Left-wing perspectives
Another school, generally coming from the political left argues that Ehrlich focuses too much on overpopulation as a problem in itself, instead of distribution of resources.[10] Marxists worried that Ehrlich's work could be used to justify genocide and imperial control, as well as oppression of minorities and disadvantaged groups or even a return to eugenics.[25] Barry Commoner argued that Ehrlich was too focused on overpopulation as the source of environmental problems, and that his proposed solutions were politically unacceptable because of the coercion that they implied, and because the cost would fall disproportionately on the poor. He argued that technological, and above all social development would lead to a natural decrease in both population growth and environmental damage.[26] Ehrlich denies any form of racism, and has argued that if his policy ideas are implemented properly they will not be repressive.[27]
Other perspectives
Still others have argued that overpopulation is not a problem in itself, and that humanity will adapt to changing conditions. One example was Julian Lincoln Simon, a Cornucopian economist and libertarian theorist who authored the book The Ultimate Resource, in which he argued that a larger population is a benefit, not a cost. Of the repeated predictions of disaster, Simon complained "As soon as one predicted disaster doesn't occur, the doomsayers skip to another ... why don't [they] see that, in the aggregate, things are getting better? ... Why do they always think we're at a turning point — or at the end of the road?"[5] Simon argued that in the long run, human creativity would constantly improve living standards, and that the Earth's resources were, in effect, infinite.[28] Ehrlich questioned the peer review standards at Science which was considered one of the leading scientific journals at the time. He questioned Simon's intelligence and re-asserted the idea that population growth was outstripping the earth's supplies of food, fresh water and minerals.[5]

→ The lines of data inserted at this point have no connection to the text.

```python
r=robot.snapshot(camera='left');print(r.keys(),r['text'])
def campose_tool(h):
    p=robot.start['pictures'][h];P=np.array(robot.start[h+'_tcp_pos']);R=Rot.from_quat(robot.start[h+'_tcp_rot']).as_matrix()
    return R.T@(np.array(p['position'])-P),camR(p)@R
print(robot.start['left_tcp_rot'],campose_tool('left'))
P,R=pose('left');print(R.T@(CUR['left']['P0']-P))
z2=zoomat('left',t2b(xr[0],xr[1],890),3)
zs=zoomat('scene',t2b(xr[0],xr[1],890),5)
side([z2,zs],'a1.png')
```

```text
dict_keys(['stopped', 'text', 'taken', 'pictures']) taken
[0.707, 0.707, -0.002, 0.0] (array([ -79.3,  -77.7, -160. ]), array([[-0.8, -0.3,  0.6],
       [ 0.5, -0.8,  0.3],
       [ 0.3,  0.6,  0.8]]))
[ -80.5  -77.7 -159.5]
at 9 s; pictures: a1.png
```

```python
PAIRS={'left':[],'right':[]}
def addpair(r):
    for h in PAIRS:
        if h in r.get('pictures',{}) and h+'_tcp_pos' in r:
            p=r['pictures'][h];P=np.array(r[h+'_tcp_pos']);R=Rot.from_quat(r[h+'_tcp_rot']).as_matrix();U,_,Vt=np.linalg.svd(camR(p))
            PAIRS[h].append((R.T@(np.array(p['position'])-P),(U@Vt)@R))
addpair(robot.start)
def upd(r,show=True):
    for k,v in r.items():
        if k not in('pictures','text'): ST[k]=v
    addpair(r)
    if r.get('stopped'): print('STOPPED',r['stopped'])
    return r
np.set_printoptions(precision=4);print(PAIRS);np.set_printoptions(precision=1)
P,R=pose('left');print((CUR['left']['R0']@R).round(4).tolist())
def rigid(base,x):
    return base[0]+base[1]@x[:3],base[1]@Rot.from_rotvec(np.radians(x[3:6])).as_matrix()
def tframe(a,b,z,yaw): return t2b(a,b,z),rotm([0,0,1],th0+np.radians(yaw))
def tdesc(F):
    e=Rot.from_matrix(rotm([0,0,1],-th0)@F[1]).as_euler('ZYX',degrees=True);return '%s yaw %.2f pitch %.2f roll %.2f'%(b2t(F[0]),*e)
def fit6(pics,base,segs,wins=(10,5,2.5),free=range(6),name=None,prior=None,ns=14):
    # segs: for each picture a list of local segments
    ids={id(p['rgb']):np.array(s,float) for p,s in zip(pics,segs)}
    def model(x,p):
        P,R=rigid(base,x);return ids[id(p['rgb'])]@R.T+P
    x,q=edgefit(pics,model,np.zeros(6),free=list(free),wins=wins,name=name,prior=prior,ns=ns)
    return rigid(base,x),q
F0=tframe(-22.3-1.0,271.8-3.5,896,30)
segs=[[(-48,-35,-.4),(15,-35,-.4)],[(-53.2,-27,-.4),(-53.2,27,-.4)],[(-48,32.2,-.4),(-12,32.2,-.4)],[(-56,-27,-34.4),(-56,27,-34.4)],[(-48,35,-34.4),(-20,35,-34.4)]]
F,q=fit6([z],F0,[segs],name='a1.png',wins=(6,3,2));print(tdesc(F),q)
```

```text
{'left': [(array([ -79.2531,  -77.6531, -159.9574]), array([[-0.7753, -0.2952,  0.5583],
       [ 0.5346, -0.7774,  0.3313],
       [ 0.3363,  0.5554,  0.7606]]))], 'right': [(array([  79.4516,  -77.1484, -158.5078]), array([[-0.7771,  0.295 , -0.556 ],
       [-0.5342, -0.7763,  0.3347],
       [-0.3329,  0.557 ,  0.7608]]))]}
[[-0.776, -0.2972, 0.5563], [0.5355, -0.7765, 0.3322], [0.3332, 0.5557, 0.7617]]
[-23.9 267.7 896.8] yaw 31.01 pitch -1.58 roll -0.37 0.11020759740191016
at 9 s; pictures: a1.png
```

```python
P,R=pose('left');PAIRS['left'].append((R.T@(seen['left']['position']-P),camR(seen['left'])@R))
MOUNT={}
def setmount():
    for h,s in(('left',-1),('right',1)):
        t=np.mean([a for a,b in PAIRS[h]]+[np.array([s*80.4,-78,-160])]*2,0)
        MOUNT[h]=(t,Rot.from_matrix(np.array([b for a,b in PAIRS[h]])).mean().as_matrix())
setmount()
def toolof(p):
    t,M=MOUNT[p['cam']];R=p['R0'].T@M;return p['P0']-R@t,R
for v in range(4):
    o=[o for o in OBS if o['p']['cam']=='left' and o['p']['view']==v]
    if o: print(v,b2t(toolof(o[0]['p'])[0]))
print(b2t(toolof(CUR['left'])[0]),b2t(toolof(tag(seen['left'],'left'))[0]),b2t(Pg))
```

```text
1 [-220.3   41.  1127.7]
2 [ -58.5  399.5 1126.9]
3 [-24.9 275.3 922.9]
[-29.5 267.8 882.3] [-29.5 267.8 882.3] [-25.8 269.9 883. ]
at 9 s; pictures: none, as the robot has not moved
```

The aforementioned exchange eventually led to the Simon-Ehrlich wager, a bet about the trend of prices for certain metals that he made in 1980 with, and lost to, Julian Simon.[5] Simon had Ehrlich choose five of several commodity metals. Ehrlich chose copper, chromium, nickel, tin, and tungsten. Simon bet that their prices would decrease between 1980 and 1990; Ehrlich bet they would increase.[note 1] Ehrlich ultimately lost the bet. Over the years the two maintained a public debate, but never met face to face. Ehrlich considered Simon a "fringe" character, and refused to meet.[5][29]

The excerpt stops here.